Russia eyes 'sham referendum' in Kherson, U.S. and Ukrainian officials say

·National Security Correspondent
·4 min read

In its bid to permanently seize control of the Ukrainian city of Kherson, Russia is looking to hold what U.S. and Ukrainian officials say is a “sham referendum” on secession.

By holding an election in Kherson, Russia is aiming “to try to add a veneer of democratic or electoral legitimacy” to its rule there, Michael Carpenter, the U.S. ambassador to the Organization for Security and Cooperation in Europe (OSCE), said earlier this week.

Under the pretense of providing Kherson residents welfare payments or humanitarian aid, Russian intelligence operatives are collecting personal data of Ukrainians there in order to commit ballot fraud during the potential referendum, according to Ukrainian military intelligence.

People shout toward Russian army soldiers during a rally against the Russian occupation in Svobody (Freedom) Square in Kherson, Ukraine, Monday, March 7, 2022. (Olexandr Chornyi/AP Photo)
People shout toward Russian army soldiers during a rally against the Russian occupation in Svobody (Freedom) Square in Kherson, Ukraine, Monday, March 7, 2022. (Olexandr Chornyi/AP Photo)

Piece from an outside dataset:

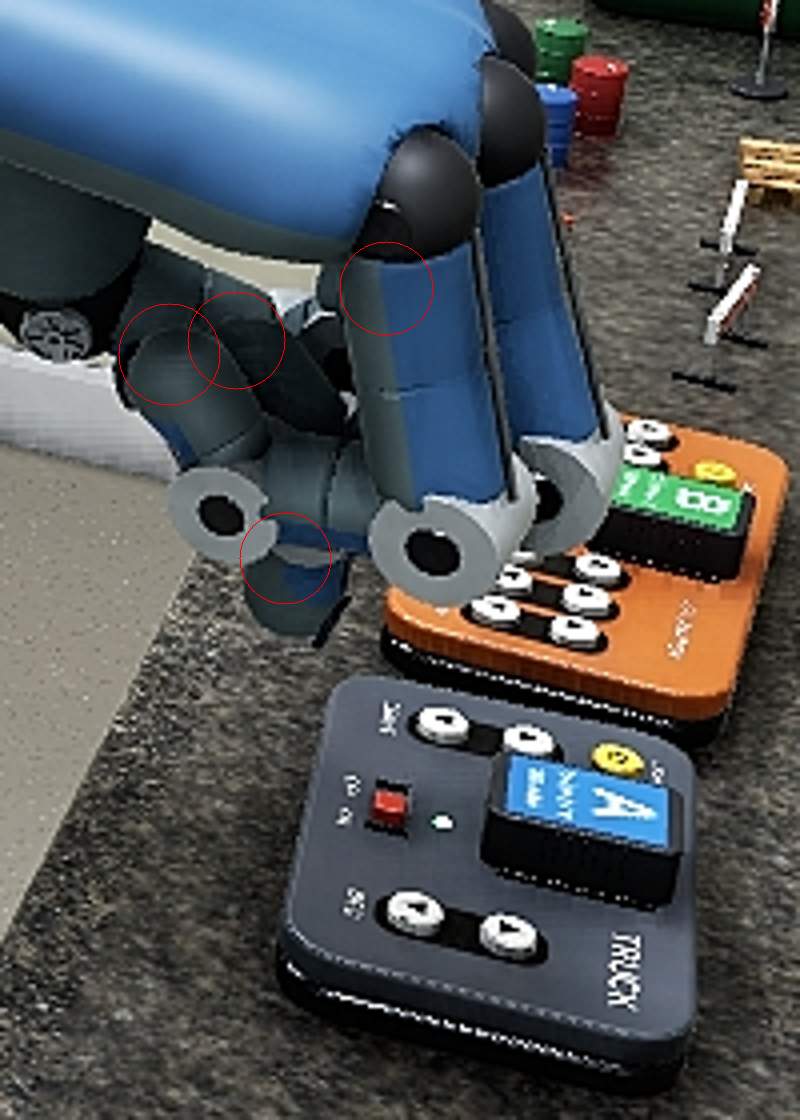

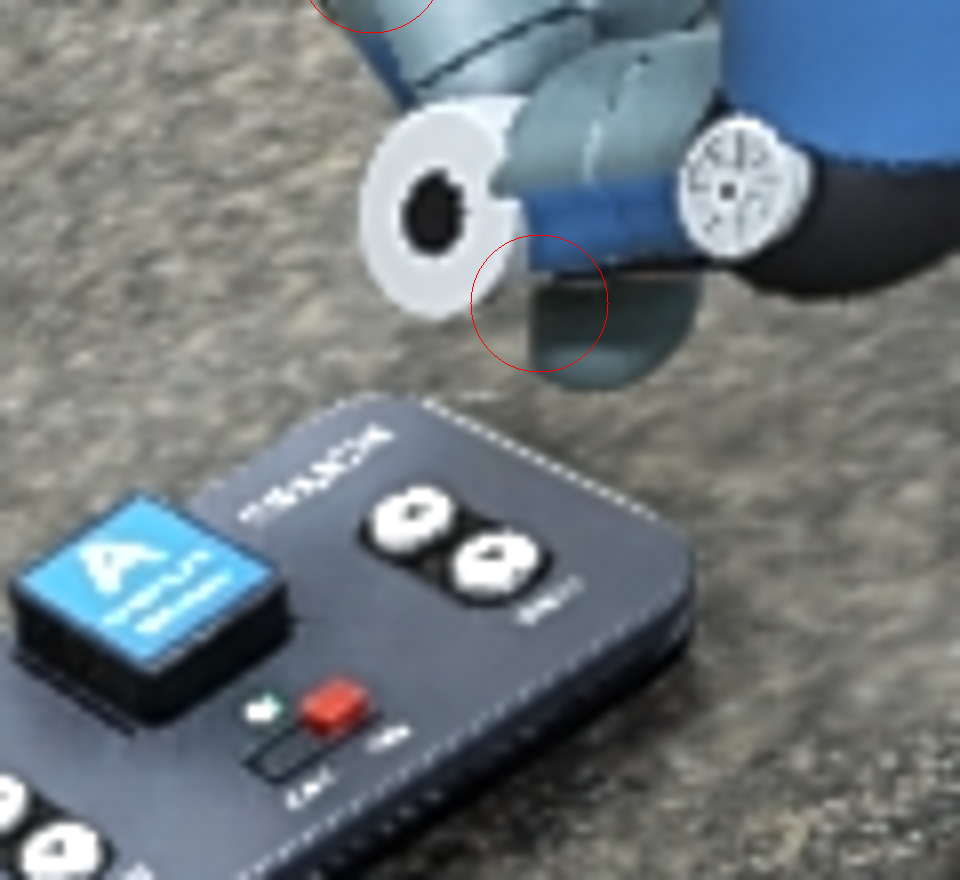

Russia is also demanding that residents of the city, which is the largest captured by Moscow since the beginning of the February 2022 invasion, start using the Russian ruble as currency, instead of the Ukrainian hryvnia.

Earlier this week, Russian occupying authorities cut the region’s connections to Ukrainian Internet and telecommunications infrastructure, forcibly re-routing communications through Russian-controlled networks, according to the Ukrainian government.

In Russia-occupied regions of the country, including Kherson, local politicians have been abducted, school directors, journalists, and others have been “disappeared,” and Russia is planning on instituting a Russian curriculum in the region’s schools, Carpenter said.

Local Ukrainian governments have also been replaced by those composed of pro-Russian collaborators known as “people’s councils,” according to Carpenter.

In late April, the Ukrainian security service announced it had launched treason investigations against the two top Ukrainian officials of Russia’s puppet government in Kherson — one of whom it claims has not lived in the region since 1991.

Should it occur, the Russian referendum in Kherson would follow a well-established pattern by the Kremlin in Ukraine. In 2014, soon after Russian forces invaded Ukraine’s strategically-located Crimean peninsula, Moscow sponsored a referendum — widely considered fraudulent — on whether the region should leave Ukraine outright and join Russia.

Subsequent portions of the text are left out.